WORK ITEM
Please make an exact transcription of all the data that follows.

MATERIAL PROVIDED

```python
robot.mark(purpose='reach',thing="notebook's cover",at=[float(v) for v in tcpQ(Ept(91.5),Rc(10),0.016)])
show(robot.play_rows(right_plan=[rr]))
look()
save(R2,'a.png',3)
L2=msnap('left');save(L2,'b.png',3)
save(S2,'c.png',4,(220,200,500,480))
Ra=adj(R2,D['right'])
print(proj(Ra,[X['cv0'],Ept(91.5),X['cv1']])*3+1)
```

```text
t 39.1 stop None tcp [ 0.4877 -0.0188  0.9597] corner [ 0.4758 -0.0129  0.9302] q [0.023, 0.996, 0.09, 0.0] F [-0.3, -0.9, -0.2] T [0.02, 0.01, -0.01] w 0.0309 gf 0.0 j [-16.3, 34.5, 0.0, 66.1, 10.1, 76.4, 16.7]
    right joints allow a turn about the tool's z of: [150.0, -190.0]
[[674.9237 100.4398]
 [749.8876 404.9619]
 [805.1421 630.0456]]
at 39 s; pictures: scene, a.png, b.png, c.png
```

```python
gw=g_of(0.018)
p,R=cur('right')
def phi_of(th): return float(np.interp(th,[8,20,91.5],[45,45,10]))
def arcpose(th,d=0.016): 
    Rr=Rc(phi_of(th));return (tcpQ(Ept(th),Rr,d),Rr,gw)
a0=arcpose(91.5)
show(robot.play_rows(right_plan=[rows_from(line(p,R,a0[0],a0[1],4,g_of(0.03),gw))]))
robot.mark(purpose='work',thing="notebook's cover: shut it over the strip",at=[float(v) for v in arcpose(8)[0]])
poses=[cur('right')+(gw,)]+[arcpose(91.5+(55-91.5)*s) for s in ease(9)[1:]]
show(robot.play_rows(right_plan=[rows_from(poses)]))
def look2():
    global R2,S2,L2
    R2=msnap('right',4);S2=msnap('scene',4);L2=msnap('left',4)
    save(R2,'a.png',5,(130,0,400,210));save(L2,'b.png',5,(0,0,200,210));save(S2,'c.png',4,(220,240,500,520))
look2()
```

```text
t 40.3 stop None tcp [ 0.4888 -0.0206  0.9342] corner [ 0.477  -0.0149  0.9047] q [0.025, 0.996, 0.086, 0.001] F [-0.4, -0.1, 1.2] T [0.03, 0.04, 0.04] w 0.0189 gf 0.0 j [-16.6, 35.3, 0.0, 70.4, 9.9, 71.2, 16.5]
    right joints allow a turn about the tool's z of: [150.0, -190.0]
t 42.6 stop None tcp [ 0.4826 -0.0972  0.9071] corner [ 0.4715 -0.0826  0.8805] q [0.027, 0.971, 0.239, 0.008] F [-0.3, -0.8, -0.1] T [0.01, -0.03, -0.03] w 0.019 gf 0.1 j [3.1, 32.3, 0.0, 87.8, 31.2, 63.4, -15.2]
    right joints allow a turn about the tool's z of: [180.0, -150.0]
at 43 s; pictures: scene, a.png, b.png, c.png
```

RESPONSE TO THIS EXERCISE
```python
robot.mark(purpose='reach',thing="notebook's cover",at=[float(v) for v in tcpQ(Ept(91.5),Rc(10),0.016)])
show(robot.play_rows(right_plan=[rr]))
look()
save(R2,'a.png',3)
L2=msnap('left');save(L2,'b.png',3)
save(S2,'c.png',4,(220,200,500,480))
Ra=adj(R2,D['right'])
print(proj(Ra,[X['cv0'],Ept(91.5),X['cv1']])*3+1)
```

```text
t 39.1 stop None tcp [ 0.4877 -0.0188  0.9597] corner [ 0.4758 -0.0129  0.9302] q [0.023, 0.996, 0.09, 0.0] F [-0.3, -0.9, -0.2] T [0.02, 0.01, -0.01] w 0.0309 gf 0.0 j [-16.3, 34.5, 0.0, 66.1, 10.1, 76.4, 16.7]
    right joints allow a turn about the tool's z of: [150.0, -190.0]
[[674.9237 100.4398]
 [749.8876 404.9619]
 [805.1421 630.0456]]
at 39 s; pictures: scene, a.png, b.png, c.png
```

```python
gw=g_of(0.018)
p,R=cur('right')
def phi_of(th): return float(np.interp(th,[8,20,91.5],[45,45,10]))
def arcpose(th,d=0.016): 
    Rr=Rc(phi_of(th));return (tcpQ(Ept(th),Rr,d),Rr,gw)
a0=arcpose(91.5)
show(robot.play_rows(right_plan=[rows_from(line(p,R,a0[0],a0[1],4,g_of(0.03),gw))]))
robot.mark(purpose='work',thing="notebook's cover: shut it over the strip",at=[float(v) for v in arcpose(8)[0]])
poses=[cur('right')+(gw,)]+[arcpose(91.5+(55-91.5)*s) for s in ease(9)[1:]]
show(robot.play_rows(right_plan=[rows_from(poses)]))
def look2():
    global R2,S2,L2
    R2=msnap('right',4);S2=msnap('scene',4);L2=msnap('left',4)
    save(R2,'a.png',5,(130,0,400,210));save(L2,'b.png',5,(0,0,200,210));save(S2,'c.png',4,(220,240,500,520))
look2()
```

```text
t 40.3 stop None tcp [ 0.4888 -0.0206  0.9342] corner [ 0.477  -0.0149  0.9047] q [0.025, 0.996, 0.086, 0.001] F [-0.4, -0.1, 1.2] T [0.03, 0.04, 0.04] w 0.0189 gf 0.0 j [-16.6, 35.3, 0.0, 70.4, 9.9, 71.2, 16.5]
    right joints allow a turn about the tool's z of: [150.0, -190.0]
t 42.6 stop None tcp [ 0.4826 -0.0972  0.9071] corner [ 0.4715 -0.0826  0.8805] q [0.027, 0.971, 0.239, 0.008] F [-0.3, -0.8, -0.1] T [0.01, -0.03, -0.03] w 0.019 gf 0.1 j [3.1, 32.3, 0.0, 87.8, 31.2, 63.4, -15.2]
    right joints allow a turn about the tool's z of: [180.0, -150.0]
at 43 s; pictures: scene, a.png, b.png, c.png
```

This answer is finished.